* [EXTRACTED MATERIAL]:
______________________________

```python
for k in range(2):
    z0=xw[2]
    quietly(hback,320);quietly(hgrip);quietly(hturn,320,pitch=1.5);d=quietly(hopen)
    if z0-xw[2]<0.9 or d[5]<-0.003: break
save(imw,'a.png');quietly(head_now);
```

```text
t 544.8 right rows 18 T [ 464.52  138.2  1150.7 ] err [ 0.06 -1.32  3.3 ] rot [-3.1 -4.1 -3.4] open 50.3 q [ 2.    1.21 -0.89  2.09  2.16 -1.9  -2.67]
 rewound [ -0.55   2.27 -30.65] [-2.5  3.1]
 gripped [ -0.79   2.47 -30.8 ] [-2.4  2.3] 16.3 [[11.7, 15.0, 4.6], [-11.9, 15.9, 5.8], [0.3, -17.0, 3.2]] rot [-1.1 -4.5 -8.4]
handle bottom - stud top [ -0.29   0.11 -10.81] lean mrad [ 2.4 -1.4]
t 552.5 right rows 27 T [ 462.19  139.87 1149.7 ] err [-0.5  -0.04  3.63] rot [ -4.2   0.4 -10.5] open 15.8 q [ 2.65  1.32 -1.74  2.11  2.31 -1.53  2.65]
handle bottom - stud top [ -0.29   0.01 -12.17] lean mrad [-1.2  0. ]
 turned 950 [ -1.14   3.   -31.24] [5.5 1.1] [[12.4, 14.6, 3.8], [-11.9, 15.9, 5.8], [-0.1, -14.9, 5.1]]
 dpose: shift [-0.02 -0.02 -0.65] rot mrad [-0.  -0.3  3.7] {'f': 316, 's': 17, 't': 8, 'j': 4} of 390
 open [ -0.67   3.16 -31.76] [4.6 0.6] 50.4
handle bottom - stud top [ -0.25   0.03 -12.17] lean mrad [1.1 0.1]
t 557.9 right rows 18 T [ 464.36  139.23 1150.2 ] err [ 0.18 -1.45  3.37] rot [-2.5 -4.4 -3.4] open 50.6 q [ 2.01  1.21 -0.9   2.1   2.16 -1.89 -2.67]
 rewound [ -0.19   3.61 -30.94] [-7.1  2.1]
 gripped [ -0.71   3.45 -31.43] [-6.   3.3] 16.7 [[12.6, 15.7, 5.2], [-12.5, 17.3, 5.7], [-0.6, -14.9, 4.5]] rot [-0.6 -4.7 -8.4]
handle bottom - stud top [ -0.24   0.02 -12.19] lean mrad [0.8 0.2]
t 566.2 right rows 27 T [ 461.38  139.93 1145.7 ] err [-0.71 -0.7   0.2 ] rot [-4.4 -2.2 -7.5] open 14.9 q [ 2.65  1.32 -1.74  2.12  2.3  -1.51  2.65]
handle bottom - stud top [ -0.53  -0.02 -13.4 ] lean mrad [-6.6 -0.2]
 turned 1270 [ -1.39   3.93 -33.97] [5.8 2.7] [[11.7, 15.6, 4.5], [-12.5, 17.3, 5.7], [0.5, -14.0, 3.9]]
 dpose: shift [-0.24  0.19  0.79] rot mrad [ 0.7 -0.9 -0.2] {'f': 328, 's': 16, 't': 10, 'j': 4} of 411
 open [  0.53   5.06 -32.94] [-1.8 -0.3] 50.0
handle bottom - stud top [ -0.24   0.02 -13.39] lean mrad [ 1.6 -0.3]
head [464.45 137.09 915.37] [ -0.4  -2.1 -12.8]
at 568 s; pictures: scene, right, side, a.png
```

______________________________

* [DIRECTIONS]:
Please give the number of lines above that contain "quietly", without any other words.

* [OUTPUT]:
2